Understanding quadrants is essential when dealing with trigonometric functions, as it helps determine the signs of these functions. The coordinate plane is divided into four quadrants:

• The first quadrant where both x and y are positive.
• The second quadrant where x is negative and y is positive.
• The third quadrant where both x and y are negative.
• The fourth quadrant where x is positive and y is negative.

For the point \(P(-2, -5)\), both x and y are negative, placing it in the third quadrant. In this quadrant:

• Sine and cosine values are negative.
• Tangent is positive because it's the ratio of y to x, and two negatives make a positive.

This understanding is crucial for correctly determining the signs of the trigonometric functions.
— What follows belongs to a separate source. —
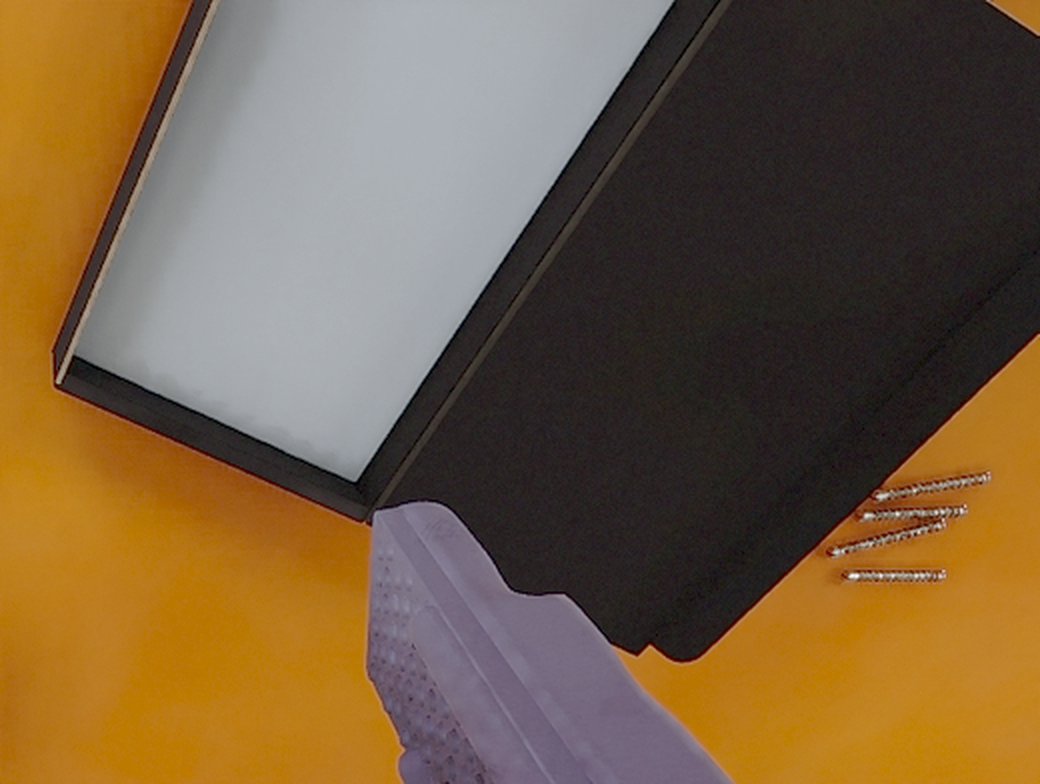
The Pythagorean theorem is a fundamental principle in geometry that helps us find the distance between two points on a plane. For a right triangle, the theorem states:\[a^2 + b^2 = c^2\]where \(a\) and \(b\) are the legs, and \(c\) is the hypotenuse.
In the context of trigonometry, the hypotenuse is the line joining the origin to the point \(P(x, y)\) on the coordinate plane. By assigning the x-coordinate to one leg and the y-coordinate to the other, the radius \(r\) or hypotenuse is computed as:\[r = \sqrt{x^2 + y^2}\]For our point \((-2, -5)\), this becomes:\[r = \sqrt{(-2)^2 + (-5)^2} = \sqrt{4 + 25} = \sqrt{29}\]Using the Pythagorean theorem in this way allows us to find the radius needed for calculating trigonometric functions.

Rationalizing the denominator is an essential process in simplifying fractions, especially those involving square roots. We aim to eliminate radicals (square roots) in the denominator to make expressions more standard and easier to interpret.
For trigonometric functions, if the denominator is \(\sqrt{29}\), we multiply both the numerator and the denominator by \(\sqrt{29}\) to get rid of the square root in the denominator:

• \(\sin(\theta) = \frac{-5}{\sqrt{29}} = \frac{-5 \cdot \sqrt{29}}{29}\)
• \(\cos(\theta) = \frac{-2}{\sqrt{29}} = \frac{-2 \cdot \sqrt{29}}{29}\)

This step is crucial for achieving a mathematically accepted form of the trigonometric function values, making them simpler for others to work with or compare. Thus, rationalizing helps in maintaining a clear and concise presentation of results.